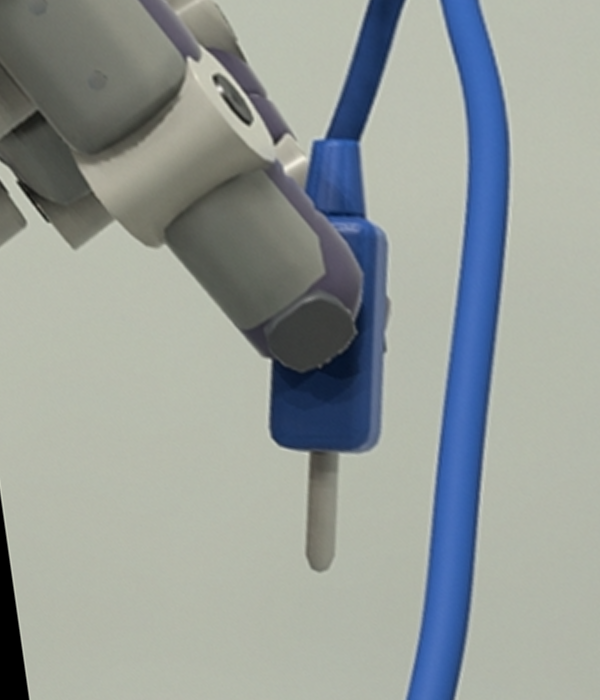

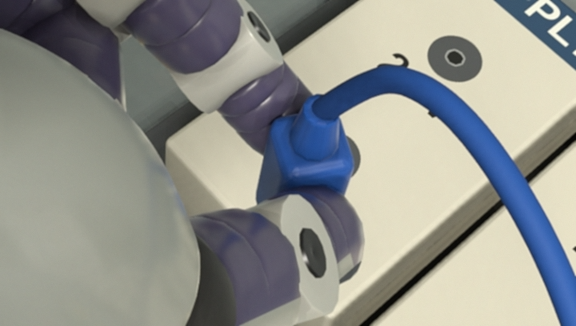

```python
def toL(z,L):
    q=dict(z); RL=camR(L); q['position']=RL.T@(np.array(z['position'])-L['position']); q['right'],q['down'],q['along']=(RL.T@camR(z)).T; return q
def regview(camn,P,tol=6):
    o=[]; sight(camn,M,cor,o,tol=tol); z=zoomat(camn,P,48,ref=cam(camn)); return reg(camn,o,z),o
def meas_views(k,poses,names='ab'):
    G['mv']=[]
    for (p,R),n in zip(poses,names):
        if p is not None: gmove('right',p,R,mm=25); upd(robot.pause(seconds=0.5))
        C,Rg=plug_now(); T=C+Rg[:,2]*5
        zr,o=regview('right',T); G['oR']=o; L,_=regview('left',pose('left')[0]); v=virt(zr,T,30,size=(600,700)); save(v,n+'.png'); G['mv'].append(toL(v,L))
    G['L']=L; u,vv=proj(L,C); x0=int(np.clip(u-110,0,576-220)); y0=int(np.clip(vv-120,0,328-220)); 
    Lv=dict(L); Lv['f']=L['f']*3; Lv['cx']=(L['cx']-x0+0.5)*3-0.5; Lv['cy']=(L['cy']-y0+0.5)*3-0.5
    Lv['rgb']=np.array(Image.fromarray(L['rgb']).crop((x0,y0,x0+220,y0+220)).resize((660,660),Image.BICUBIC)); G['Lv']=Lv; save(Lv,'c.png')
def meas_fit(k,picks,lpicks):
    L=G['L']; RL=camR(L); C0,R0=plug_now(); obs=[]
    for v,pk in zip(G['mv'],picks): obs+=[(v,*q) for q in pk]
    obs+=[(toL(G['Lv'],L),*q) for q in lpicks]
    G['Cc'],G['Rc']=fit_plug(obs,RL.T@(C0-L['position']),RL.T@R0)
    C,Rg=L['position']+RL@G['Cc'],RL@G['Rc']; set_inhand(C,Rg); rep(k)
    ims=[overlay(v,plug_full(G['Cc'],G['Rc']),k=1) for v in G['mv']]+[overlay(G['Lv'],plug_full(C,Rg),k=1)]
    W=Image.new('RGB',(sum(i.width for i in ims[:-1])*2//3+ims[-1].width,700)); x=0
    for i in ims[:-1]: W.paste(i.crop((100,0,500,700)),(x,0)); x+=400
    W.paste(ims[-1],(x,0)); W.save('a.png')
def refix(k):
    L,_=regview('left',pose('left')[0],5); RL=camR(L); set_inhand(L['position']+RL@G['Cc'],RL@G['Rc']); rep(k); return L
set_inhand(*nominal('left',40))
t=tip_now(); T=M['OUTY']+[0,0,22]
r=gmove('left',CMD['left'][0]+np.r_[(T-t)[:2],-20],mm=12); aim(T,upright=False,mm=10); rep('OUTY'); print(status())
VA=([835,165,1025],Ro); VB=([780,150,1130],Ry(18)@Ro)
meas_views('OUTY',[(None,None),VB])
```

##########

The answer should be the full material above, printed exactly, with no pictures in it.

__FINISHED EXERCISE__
```python
def toL(z,L):
    q=dict(z); RL=camR(L); q['position']=RL.T@(np.array(z['position'])-L['position']); q['right'],q['down'],q['along']=(RL.T@camR(z)).T; return q
def regview(camn,P,tol=6):
    o=[]; sight(camn,M,cor,o,tol=tol); z=zoomat(camn,P,48,ref=cam(camn)); return reg(camn,o,z),o
def meas_views(k,poses,names='ab'):
    G['mv']=[]
    for (p,R),n in zip(poses,names):
        if p is not None: gmove('right',p,R,mm=25); upd(robot.pause(seconds=0.5))
        C,Rg=plug_now(); T=C+Rg[:,2]*5
        zr,o=regview('right',T); G['oR']=o; L,_=regview('left',pose('left')[0]); v=virt(zr,T,30,size=(600,700)); save(v,n+'.png'); G['mv'].append(toL(v,L))
    G['L']=L; u,vv=proj(L,C); x0=int(np.clip(u-110,0,576-220)); y0=int(np.clip(vv-120,0,328-220)); 
    Lv=dict(L); Lv['f']=L['f']*3; Lv['cx']=(L['cx']-x0+0.5)*3-0.5; Lv['cy']=(L['cy']-y0+0.5)*3-0.5
    Lv['rgb']=np.array(Image.fromarray(L['rgb']).crop((x0,y0,x0+220,y0+220)).resize((660,660),Image.BICUBIC)); G['Lv']=Lv; save(Lv,'c.png')
def meas_fit(k,picks,lpicks):
    L=G['L']; RL=camR(L); C0,R0=plug_now(); obs=[]
    for v,pk in zip(G['mv'],picks): obs+=[(v,*q) for q in pk]
    obs+=[(toL(G['Lv'],L),*q) for q in lpicks]
    G['Cc'],G['Rc']=fit_plug(obs,RL.T@(C0-L['position']),RL.T@R0)
    C,Rg=L['position']+RL@G['Cc'],RL@G['Rc']; set_inhand(C,Rg); rep(k)
    ims=[overlay(v,plug_full(G['Cc'],G['Rc']),k=1) for v in G['mv']]+[overlay(G['Lv'],plug_full(C,Rg),k=1)]
    W=Image.new('RGB',(sum(i.width for i in ims[:-1])*2//3+ims[-1].width,700)); x=0
    for i in ims[:-1]: W.paste(i.crop((100,0,500,700)),(x,0)); x+=400
    W.paste(ims[-1],(x,0)); W.save('a.png')
def refix(k):
    L,_=regview('left',pose('left')[0],5); RL=camR(L); set_inhand(L['position']+RL@G['Cc'],RL@G['Rc']); rep(k); return L
set_inhand(*nominal('left',40))
t=tip_now(); T=M['OUTY']+[0,0,22]
r=gmove('left',CMD['left'][0]+np.r_[(T-t)[:2],-20],mm=12); aim(T,upright=False,mm=10); rep('OUTY'); print(status())
VA=([835,165,1025],Ro); VB=([780,150,1130],Ry(18)@Ro)
meas_views('OUTY',[(None,None),VB])
```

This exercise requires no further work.